第182話 状況把握

ロストチャイルド商会襲撃から14日目。

早朝。



サシントン領 オタワ町 ジョージの部屋。


俺は朝早くからジョージの元まで飛んできた。家からなら近いんだ。ステイタスチェック。


名前:ジョージ

種族:人

年齢:27

レベル:25

HP:70/70

MP:45/45

能力:剣術:38 状態異常耐性:45 物理耐性:43 魔力操作:6 身体強化:6 魔法耐性:8 魔力感知:8


少し魔力も増えているな。剣術も上がった。耐性関連は魔道具で防いでいるから、進歩無しか。鍛錬中は外させよう。

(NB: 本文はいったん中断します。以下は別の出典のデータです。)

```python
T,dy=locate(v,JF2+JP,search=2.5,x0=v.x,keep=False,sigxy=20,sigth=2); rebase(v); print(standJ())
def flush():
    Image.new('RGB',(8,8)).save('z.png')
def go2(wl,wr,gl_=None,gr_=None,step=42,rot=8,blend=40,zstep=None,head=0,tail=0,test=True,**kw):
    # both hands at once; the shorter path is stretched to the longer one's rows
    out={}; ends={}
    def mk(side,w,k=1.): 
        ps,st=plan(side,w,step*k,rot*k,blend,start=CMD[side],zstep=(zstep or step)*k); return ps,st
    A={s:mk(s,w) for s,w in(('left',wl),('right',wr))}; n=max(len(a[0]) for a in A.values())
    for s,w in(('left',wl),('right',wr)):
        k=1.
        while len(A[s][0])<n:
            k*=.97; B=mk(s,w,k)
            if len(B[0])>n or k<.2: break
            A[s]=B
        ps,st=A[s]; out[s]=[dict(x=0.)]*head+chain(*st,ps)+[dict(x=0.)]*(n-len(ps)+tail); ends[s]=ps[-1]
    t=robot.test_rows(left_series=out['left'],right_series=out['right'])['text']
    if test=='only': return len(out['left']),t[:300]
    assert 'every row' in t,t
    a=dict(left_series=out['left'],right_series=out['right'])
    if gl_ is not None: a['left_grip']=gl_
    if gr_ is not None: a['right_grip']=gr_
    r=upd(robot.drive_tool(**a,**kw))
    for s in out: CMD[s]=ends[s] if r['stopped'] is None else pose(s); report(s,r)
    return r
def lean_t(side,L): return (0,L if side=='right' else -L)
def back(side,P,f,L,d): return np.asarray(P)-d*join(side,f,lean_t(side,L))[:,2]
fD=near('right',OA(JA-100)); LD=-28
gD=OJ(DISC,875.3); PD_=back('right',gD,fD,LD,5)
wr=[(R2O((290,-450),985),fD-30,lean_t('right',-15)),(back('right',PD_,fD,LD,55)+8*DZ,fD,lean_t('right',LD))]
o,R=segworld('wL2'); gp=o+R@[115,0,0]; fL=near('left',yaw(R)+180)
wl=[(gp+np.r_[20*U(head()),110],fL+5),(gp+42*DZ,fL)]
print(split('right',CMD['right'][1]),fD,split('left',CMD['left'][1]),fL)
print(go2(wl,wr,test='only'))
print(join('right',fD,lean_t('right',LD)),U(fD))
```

「おい、ジョージ、起きろ。朝だぞ。農民は日が出る前から働くんじゃないのか?」

「ああああーあ。スライムか?朝日が出る前に働く人もいるが、そうでない農民もいるんだよ。俺は今日は普通でいい日なんだ。」

「そうか。暇なのか?暇なら付き合え。」

「いや、暇じゃあないぞ。普通に忙しいんだ。」

「そうか。じゃあ、夜だけでいいや。夜俺に付き合え。」

「何処に行くんだ?」

「ダンジョンでお前を鍛える。特訓だ。」

「何故だ?」

「ジョージ英雄化第3弾だ。お前はこのままだと死ぬ気がする。」

「何なんだ。朝から縁起でもない。何故そう思うんだ?」

「勘だ。」

「お前の勘は当たるからなー。今夜からでいいのか?」

「まあ、それでも間にあうだろう。晩飯の後で迎えに来る。夜中には帰してやる。」

「分かった。晩飯食い過ぎないようにするよ。」

「そうだな。食い過ぎ出来る程、裕福になったんだな。」

「ああ、元々この町に住んでる奴等は全員そうなったな。朝飯が水だったころとは雲泥の差だよ。」

「そうか。良かったよ。じゃあ、晩飯が終わった頃に迎えに来る。」

俺は分身を残し、次の目的地、レドマール領に向かった。


*****



早朝。レドマール領 移動した娼館。



俺は集合転移でここに来ると、馬に乗っている分身の前にスライムに戻って乗せてもらって、久しぶりに村を見せてもらった。ちゃんと魔力循環、認識阻害は掛けてある。遠くからでは気が付かれないだろう。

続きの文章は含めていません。